De leden van de GPV-fractie vragen tenslotte of de regering melding kan maken van de opvattingen van representatieve organisaties die het meest bij deze materie betrokken zijn, zoals de VNG, het IPO en het genootschap van burgemeesters.

De voorzitter van de commissie,

De Cloe

De griffier van de commissie,

Coenen


XNoot
1

Samenstelling: Leden: V. A. M. van der Burg (CDA), Te Veldhuis (VVD), Van der Heijden (CDA), De Cloe (PvdA), voorzitter, Janmaat (CD), Van den Berg (SGP), Scheltema-de Nie (D66), ondervoorzitter, Apostolou (PvdA), Kalsbeek-Jasperse (PvdA), Zijlstra (PvdA), Van der Hoeven (CDA), Van Heemst (PvdA), Remkes (VVD), Gabor (CDA), Koekkoek (CDA), Nijpels-Hezemans (Groep Nijpels), Oedayraj Singh Varma (GroenLinks), Hoekema (D66), H.G.J. Kamp (VVD), Essers (VVD), Dittrich (D66), De Graaf (D66), Cornielje (VVD), Rouvoet (RPF) en Rehwinkel (PvdA).

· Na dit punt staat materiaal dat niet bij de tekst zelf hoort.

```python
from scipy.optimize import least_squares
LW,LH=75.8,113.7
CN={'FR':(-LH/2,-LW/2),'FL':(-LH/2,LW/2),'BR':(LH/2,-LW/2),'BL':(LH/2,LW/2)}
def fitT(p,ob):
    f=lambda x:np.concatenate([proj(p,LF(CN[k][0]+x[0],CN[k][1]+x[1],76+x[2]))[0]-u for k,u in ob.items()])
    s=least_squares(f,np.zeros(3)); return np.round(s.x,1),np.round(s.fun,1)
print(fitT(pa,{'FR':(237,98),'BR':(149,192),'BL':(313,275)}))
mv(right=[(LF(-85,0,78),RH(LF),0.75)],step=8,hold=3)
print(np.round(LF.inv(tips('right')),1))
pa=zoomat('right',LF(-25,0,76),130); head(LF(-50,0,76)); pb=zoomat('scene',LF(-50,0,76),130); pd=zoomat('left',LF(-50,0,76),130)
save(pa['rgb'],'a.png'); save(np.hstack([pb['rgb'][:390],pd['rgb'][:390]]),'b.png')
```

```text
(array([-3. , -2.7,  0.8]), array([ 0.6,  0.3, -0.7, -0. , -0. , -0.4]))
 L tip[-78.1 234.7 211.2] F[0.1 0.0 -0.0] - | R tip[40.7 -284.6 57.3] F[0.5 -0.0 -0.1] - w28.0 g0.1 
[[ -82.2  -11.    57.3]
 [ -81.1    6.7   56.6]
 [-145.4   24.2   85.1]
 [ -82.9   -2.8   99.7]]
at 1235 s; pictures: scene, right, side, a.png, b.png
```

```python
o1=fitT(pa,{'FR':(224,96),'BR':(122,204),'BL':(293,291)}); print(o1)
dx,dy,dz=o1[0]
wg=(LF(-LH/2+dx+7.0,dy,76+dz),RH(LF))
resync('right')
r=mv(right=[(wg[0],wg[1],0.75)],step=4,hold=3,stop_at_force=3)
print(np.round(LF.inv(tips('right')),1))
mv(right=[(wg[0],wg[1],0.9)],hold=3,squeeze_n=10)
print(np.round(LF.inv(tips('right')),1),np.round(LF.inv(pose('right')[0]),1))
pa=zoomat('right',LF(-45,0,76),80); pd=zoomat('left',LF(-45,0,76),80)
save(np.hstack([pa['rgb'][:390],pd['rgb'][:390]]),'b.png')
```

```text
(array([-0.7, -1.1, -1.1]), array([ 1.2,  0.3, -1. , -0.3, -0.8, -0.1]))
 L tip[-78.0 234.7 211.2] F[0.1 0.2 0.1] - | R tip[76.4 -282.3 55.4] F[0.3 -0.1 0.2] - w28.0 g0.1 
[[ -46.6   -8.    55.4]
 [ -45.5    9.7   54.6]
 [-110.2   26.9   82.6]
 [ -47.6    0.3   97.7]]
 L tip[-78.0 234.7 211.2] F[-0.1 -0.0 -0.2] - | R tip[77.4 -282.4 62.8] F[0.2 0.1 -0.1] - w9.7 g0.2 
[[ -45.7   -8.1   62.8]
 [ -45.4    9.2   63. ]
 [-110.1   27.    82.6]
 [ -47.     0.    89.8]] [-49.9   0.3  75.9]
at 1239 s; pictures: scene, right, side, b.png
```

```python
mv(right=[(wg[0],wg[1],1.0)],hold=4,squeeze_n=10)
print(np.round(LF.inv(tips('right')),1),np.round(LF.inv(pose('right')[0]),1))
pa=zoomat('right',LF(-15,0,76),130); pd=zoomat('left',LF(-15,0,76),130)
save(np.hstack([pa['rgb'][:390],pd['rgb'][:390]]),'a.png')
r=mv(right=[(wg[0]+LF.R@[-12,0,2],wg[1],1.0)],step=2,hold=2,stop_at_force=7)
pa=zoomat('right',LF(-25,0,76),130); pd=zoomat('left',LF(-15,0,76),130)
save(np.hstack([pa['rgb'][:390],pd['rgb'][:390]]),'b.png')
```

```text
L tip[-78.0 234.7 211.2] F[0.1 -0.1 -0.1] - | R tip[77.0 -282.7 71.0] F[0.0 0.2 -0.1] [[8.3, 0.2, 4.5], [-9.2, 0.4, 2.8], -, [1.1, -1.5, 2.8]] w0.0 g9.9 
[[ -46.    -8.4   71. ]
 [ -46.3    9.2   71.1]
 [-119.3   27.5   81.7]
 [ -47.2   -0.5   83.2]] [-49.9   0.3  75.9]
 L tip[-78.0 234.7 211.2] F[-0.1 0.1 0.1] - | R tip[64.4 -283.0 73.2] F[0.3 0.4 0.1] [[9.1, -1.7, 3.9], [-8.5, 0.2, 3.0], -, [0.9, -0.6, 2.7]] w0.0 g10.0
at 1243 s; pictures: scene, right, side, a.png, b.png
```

Plv. leden: Dankers (CDA), Van Hoof (VVD), Bijleveld-Schouten (CDA), Liemburg (PvdA), Poppe (SP), Schutte (GPV), Jeekel (D66), Duivesteijn (PvdA), Noorman-den Uyl (PvdA), Feenstra (PvdA), Verhagen (CDA), M.M. van der Burg (PvdA), Van der Stoel (VVD), Mateman (CDA), Mulder-Van Dam (CDA), Van Wingerden (AOV), Rabbae (GroenLinks), Van Boxtel (D66), Korthals (VVD), Luchtenveld (VVD), Assen (CDA), Bakker (D66), Klein Molekamp (VVD), Leerkes (U55+) en Van Oven (PvdA).